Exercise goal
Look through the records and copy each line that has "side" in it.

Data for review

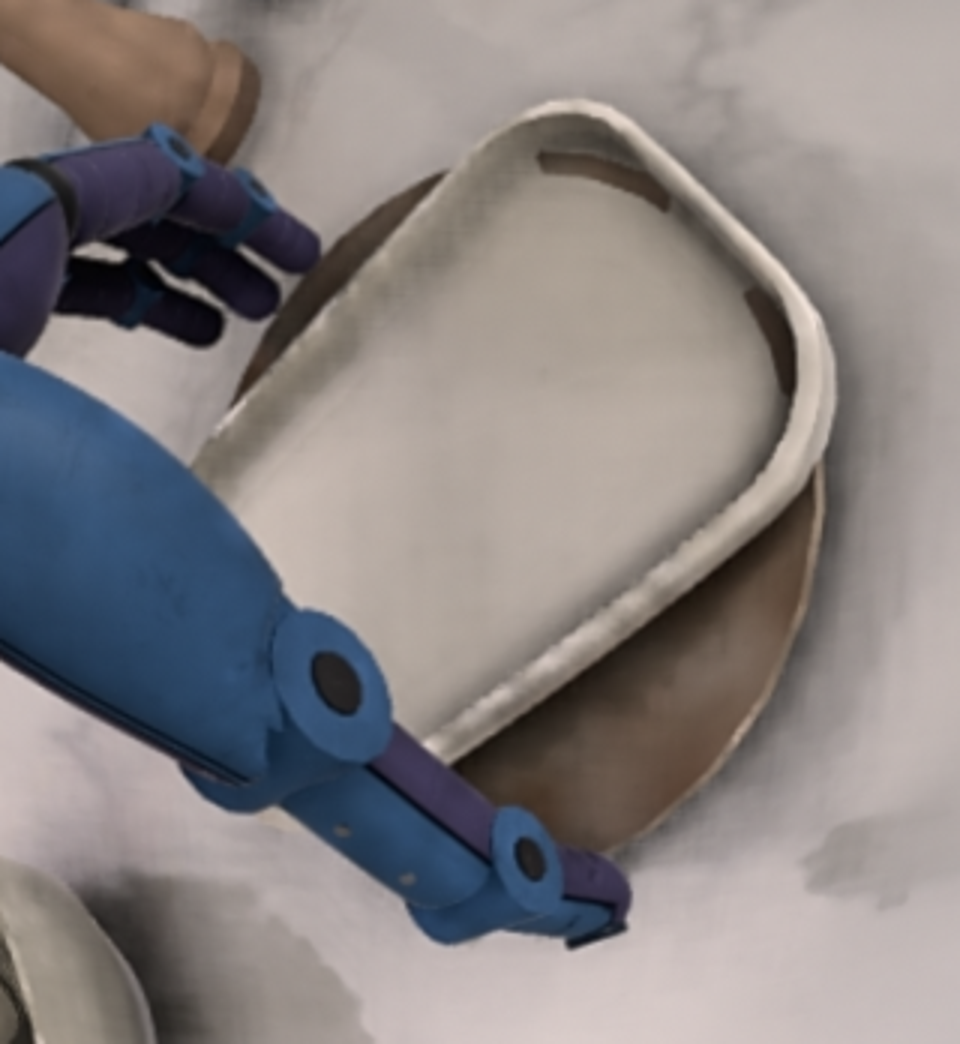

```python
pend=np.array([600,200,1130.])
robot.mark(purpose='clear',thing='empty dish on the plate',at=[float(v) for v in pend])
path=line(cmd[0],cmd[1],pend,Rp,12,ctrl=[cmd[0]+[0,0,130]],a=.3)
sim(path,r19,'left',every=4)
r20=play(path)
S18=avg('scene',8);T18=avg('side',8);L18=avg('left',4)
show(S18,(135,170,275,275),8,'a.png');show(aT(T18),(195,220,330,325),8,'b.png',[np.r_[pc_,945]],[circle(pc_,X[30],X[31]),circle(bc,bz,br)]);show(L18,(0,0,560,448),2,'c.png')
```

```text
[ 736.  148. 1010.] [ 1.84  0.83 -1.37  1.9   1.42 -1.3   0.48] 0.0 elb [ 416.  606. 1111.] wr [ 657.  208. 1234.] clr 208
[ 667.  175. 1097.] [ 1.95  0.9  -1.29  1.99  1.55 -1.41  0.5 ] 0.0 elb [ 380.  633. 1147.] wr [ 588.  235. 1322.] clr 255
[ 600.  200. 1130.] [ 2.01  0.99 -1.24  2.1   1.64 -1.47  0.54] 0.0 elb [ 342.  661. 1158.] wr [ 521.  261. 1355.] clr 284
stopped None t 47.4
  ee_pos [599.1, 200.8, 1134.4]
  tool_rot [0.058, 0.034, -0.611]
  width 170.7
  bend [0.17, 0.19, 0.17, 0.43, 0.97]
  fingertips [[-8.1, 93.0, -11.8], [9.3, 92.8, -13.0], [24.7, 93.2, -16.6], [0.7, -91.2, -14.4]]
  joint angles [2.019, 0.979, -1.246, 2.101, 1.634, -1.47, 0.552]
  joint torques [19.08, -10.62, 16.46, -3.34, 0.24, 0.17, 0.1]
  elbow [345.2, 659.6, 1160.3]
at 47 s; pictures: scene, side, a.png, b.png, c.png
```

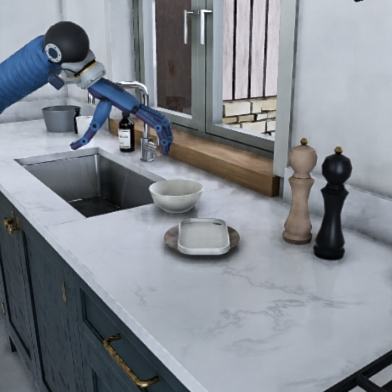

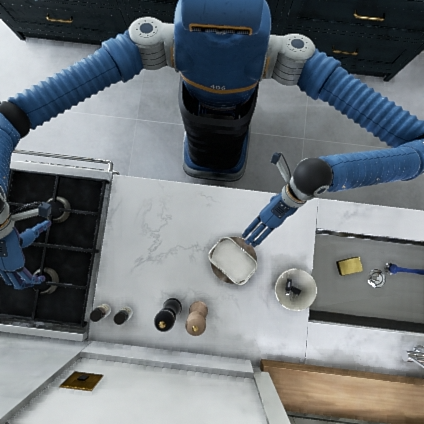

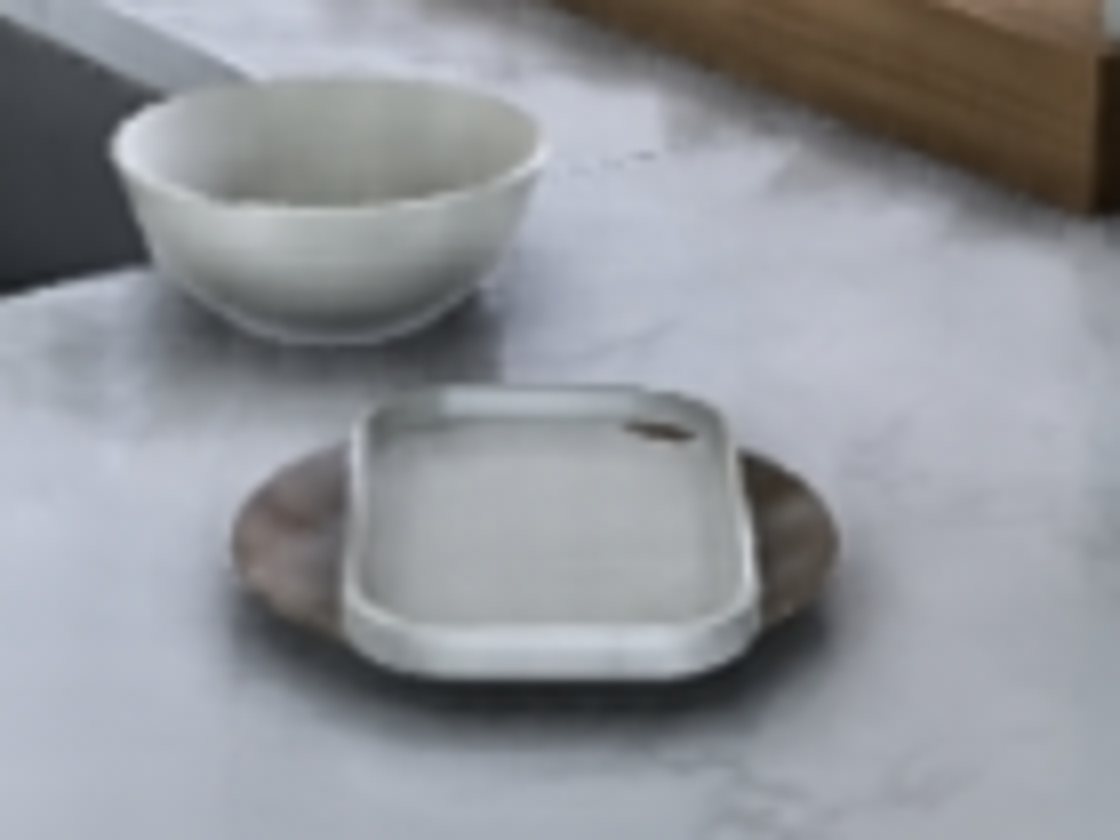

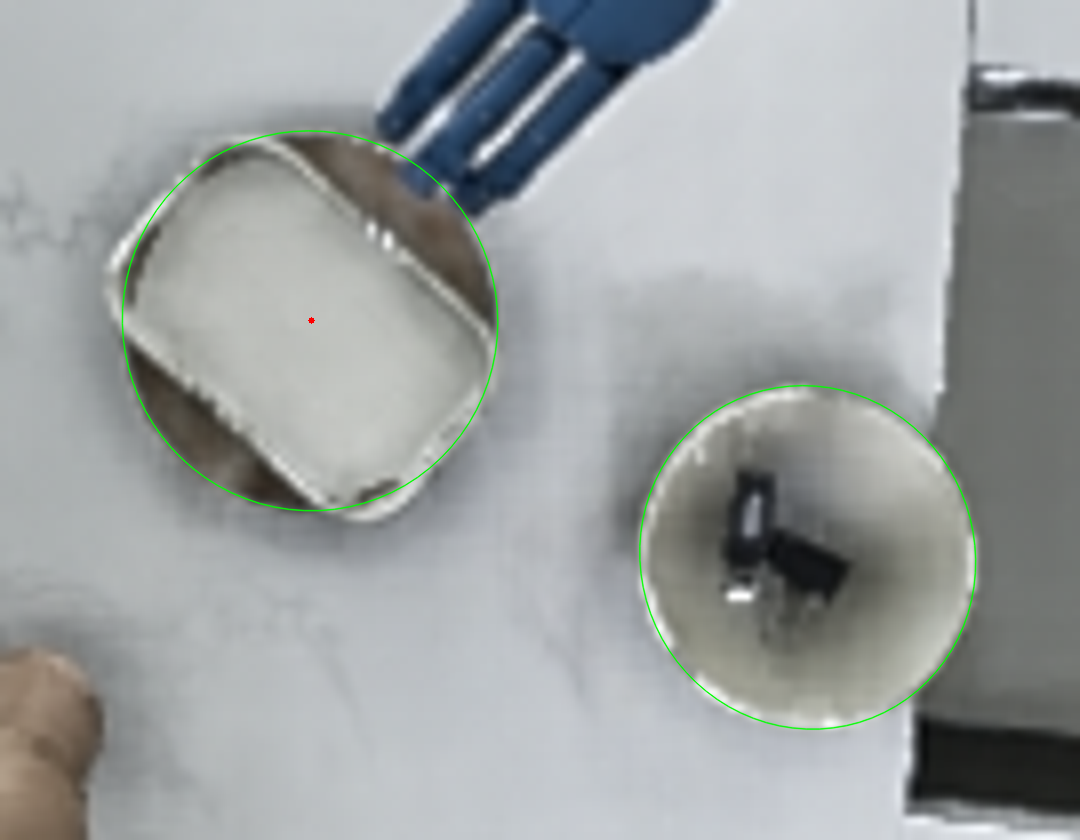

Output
S18=avg('scene',8);T18=avg('side',8);L18=avg('left',4)
at 47 s; pictures: scene, side, a.png, b.png, c.png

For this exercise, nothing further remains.